Rupiah Makin Melemah, Ini Dampak Buruk yang Harus Diatasi

Jakarta, CNBC Indonesia - Pelemahan nilai tukar rupiah mulai mengkhawatirkan. Kini dolar Amerika Serikat (AS) sudah menembus level Rp 15.000 dan dimungkinkan tren pelemahan ini akan berlanjut ke depannya.
Ekonom Universitas Indonesia, Ninasapti Triaswati menuturkan dampak pelemahan rupiah ini harus diantisipasi. Khususnya untuk komoditas energi dan pangan yang berasal dari negara lain.
"Pada dasarnya kita harus antisipasi ada dampak ke barang yang kita impor," ungkapnya dalam wawancara dengan CNBC Indonesia TV, Kamis (7/7/2022)
Energi menjadi komoditas yang terkena dampak pelemahan nilai tukar, baik itu Bahan Bakar Minyak (BBM) dan LPG. Namun sejauh ini pemerintah menahan kenaikan harga lewat tambahan subsidi yang mencapai Rp 520 triliun pada 2022.
Sementara pada komoditas pangan, seperti gula, garam dan kedelai serta gandum juga akan alami kenaikan harga. "Kita masih impor bahan pangan strategis," imbuhnya.

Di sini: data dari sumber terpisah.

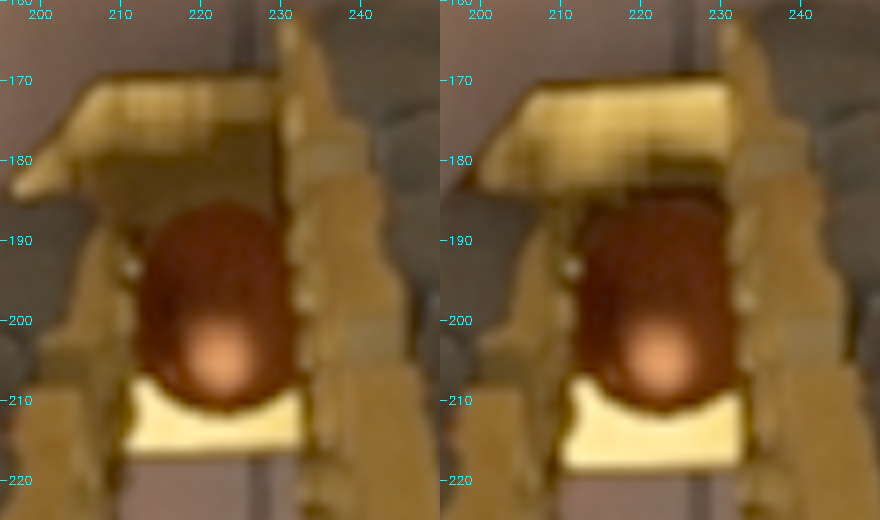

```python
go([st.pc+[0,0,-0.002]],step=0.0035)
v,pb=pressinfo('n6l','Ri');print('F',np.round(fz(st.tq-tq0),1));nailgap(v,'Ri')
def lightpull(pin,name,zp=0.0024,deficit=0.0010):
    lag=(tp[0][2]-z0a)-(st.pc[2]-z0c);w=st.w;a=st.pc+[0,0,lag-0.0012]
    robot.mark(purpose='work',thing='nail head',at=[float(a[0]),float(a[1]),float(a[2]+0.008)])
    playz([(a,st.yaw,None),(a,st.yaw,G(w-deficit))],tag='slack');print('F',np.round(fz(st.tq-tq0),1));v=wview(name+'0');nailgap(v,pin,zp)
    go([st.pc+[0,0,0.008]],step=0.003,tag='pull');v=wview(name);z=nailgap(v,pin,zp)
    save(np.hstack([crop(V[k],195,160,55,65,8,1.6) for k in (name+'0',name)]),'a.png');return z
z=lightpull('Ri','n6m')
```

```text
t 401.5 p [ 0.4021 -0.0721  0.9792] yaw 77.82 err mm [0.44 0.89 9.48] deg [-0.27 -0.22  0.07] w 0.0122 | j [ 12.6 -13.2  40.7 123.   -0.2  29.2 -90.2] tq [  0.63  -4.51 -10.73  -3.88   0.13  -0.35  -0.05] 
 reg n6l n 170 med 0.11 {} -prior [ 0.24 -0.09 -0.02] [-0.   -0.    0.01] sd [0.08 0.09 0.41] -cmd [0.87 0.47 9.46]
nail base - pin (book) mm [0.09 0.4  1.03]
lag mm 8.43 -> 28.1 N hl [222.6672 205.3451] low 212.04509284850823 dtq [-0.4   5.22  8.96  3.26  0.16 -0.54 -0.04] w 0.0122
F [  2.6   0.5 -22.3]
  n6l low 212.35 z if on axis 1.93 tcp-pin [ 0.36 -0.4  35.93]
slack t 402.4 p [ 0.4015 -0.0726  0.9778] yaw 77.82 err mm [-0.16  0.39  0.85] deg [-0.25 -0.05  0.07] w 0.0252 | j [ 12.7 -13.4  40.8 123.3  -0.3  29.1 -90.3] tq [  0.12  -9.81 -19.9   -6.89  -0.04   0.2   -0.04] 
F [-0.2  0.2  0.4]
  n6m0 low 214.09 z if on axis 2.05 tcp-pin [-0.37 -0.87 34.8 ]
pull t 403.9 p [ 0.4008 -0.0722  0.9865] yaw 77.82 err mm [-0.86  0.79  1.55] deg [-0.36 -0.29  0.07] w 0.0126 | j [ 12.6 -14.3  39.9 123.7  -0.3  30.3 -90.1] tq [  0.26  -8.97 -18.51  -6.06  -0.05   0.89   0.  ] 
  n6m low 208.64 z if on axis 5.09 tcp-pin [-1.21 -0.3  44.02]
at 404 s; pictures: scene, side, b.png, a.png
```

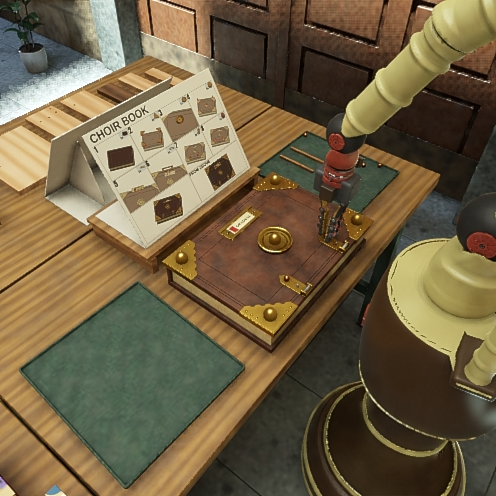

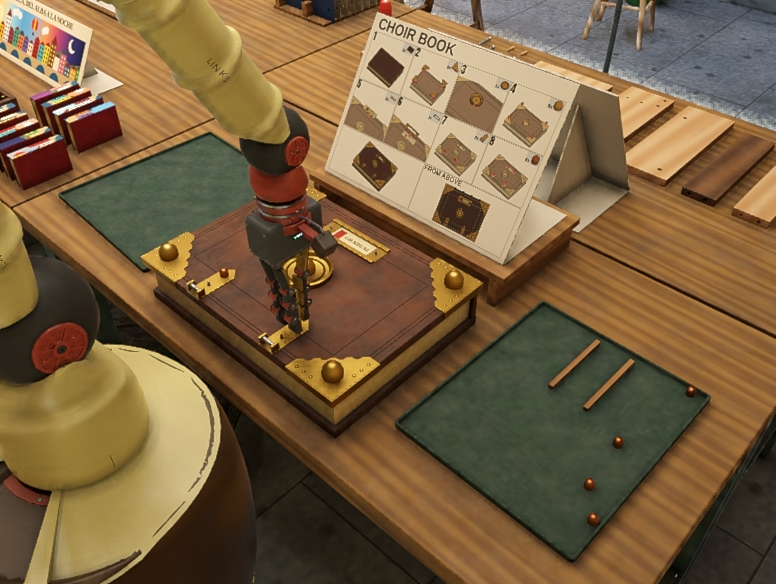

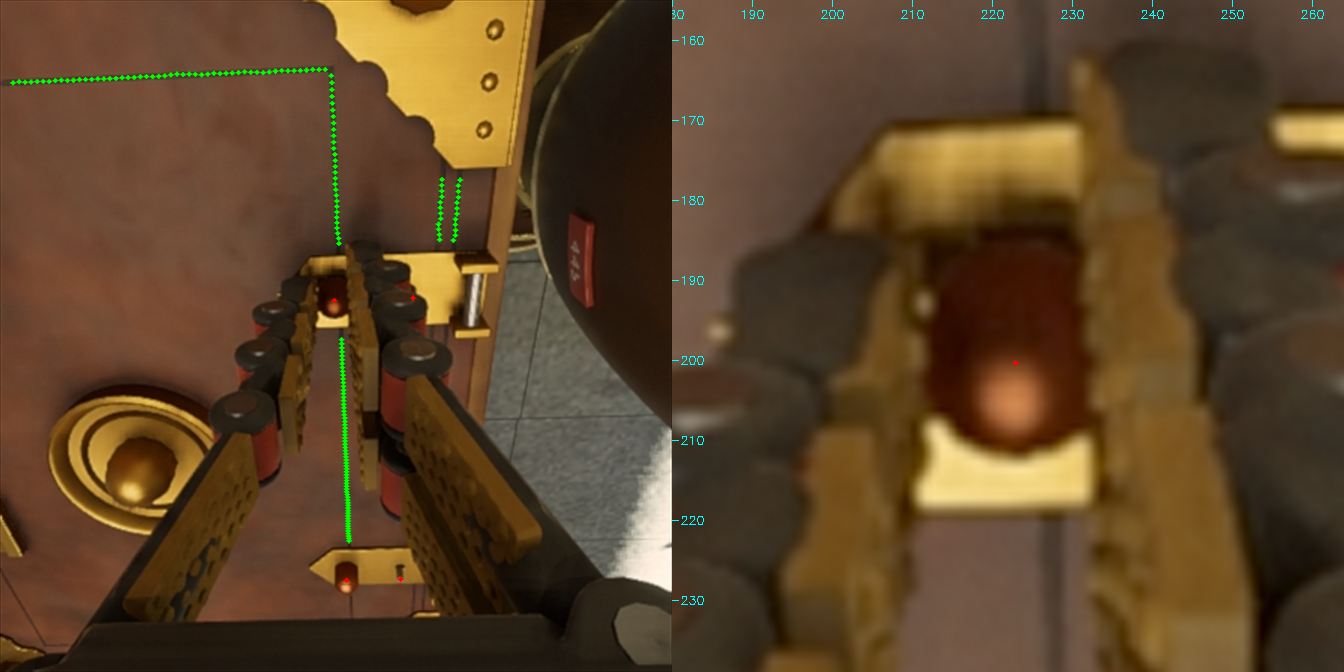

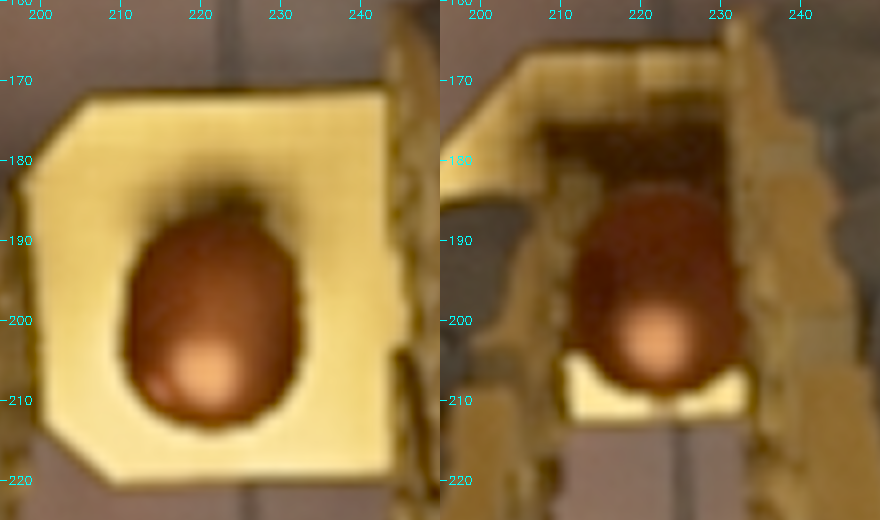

Apabila tidak diantisipasi, persoalan ini akan mendorong kenaikan inflasi yang saat ini sudah tinggi. Inflasi pada Juni 2022 tercatat 0,61% dibandingkan bulan sebelumnya (month-to-month/mtm). Inflasi tahun kalender adalah 3,19%
Secara tahunan (year-on-year/yoy), inflasi Juni 2022 berada di 4,35%. Lebih tinggi dibandingkan Mei 2022 yang 3,55% sekaligus jadi yang tertinggi sejak Juni 2017.
Sementara itu, inflasi inti mencapai 2,63% dan harga yang diatur pemerintah 5,33% serta yang bergejolak 10,3%.
"Inflasi dari tekanan impor itu dikhawatirkan karena menekan daya beli masyarakat," pungkasnya.